A atividade garimpeira foi responsável por 92% das mortes por conflitos. No final de abril, na comunidade Aracaçá, que fica na região de Waikás, na Terra Yanomami, em Roraima, uma menina indígena de 12 anos foi assassinada depois de ser estuprada por garimpeiros e outras duas, uma mulher e outra criança de 4 anos, foram levadas da comunidade. Apenas a mulher sobreviveu fugindo pelo rio. Após isso, toda a comunidade desapareceu e foi incendiada e as causas do desaparecimento ainda são desconhecidas, mas é certo que muitos temem realizar a denúncia contra os garimpeiros pela contínua ameaça e intimidação realizada contra os indígenas
Levantamento inédito do CEDOC-CPT, aponta que o povo Guarani Kaiowá denunciou ao Conselho de Direitos Humanos da ONU e no lançamento do Caderno de Conflitos, o aumento da violência por intolerância religiosa contra os indígenas no Mato Grosso do Sul.

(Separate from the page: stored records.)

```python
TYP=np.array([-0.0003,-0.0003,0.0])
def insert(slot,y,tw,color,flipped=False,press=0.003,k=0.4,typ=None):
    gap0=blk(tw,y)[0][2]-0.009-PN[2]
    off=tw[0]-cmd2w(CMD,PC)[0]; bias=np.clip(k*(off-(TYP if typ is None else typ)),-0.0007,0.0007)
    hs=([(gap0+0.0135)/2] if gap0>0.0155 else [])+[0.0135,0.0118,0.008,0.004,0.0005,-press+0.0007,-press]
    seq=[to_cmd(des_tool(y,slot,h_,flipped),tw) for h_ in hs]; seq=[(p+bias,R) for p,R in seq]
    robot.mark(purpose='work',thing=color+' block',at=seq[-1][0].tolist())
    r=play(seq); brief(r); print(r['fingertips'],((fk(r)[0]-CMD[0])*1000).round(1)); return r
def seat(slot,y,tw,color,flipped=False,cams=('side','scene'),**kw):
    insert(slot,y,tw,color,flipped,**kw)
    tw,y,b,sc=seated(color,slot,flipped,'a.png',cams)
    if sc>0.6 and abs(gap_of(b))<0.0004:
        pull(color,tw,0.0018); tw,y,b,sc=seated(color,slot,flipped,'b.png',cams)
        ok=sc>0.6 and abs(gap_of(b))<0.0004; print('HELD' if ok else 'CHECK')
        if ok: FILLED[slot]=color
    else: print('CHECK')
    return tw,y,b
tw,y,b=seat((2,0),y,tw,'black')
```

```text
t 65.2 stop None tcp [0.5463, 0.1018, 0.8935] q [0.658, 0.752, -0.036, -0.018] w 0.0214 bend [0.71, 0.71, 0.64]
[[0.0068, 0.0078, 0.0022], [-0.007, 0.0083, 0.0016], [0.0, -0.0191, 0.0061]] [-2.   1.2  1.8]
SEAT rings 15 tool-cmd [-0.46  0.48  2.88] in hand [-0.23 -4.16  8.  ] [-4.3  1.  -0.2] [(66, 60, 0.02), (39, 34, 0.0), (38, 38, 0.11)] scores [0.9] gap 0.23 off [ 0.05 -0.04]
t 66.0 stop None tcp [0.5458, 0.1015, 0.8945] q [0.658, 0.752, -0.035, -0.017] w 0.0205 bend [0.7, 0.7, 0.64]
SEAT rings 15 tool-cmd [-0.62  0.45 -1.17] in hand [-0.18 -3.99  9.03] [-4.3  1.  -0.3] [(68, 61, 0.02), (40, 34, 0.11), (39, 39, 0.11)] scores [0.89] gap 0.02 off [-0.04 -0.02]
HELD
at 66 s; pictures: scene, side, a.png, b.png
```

O motivo são os incêndios criminosos às casas de reza que se intensificaram nos últimos anos, ação que já envolveu quase 6 mil famílias no Brasil. Junto a esses incêndios, as mulheres também são ameaçadas a serem incendiadas, além de serem demonizadas, violentadas, chamadas de bruxas e feiticeiras por fundamentalistas da igreja pentecostal Deus é amor.
“Nós, mulheres Guarani-Kaiowá vamos seguir denunciando e construindo meios de proteção às mulheres Guarani-Kaiowá. Por que somos nós por nós. Dessa forma temos dado força uma à outra, dessa forma seguimos resistindo. Enquanto vozes tivermos, vamos seguir denunciando, por que somos mães, avós, temos filhas, temos família, temos um povo, Guarani-Kaiowá.” (Jaque Kuñangue Aty, indígena Guarani-Kaiowá (MS), durante lançamento do Caderno de Conflitos 2021 – CPT)
A VIOLÊNCIA NESSE PAÍS COMEÇA PELA TERRA
Segundo o Cadernos de Conflitos da CPT 2021, 97% das áreas de conflitos no campo localizam-se na Amazônia, não à toa, esse local também é cenário de 78% dos desmatamentos ilegais, 88% das expulsões, 82% das grilagens, 83% das invasões, 73% das omissões/conivências do Estado e 71% das violações nas condições de existência. E 25% dos conflitos por terra que envolvem fogo estão localizados na Amazônia.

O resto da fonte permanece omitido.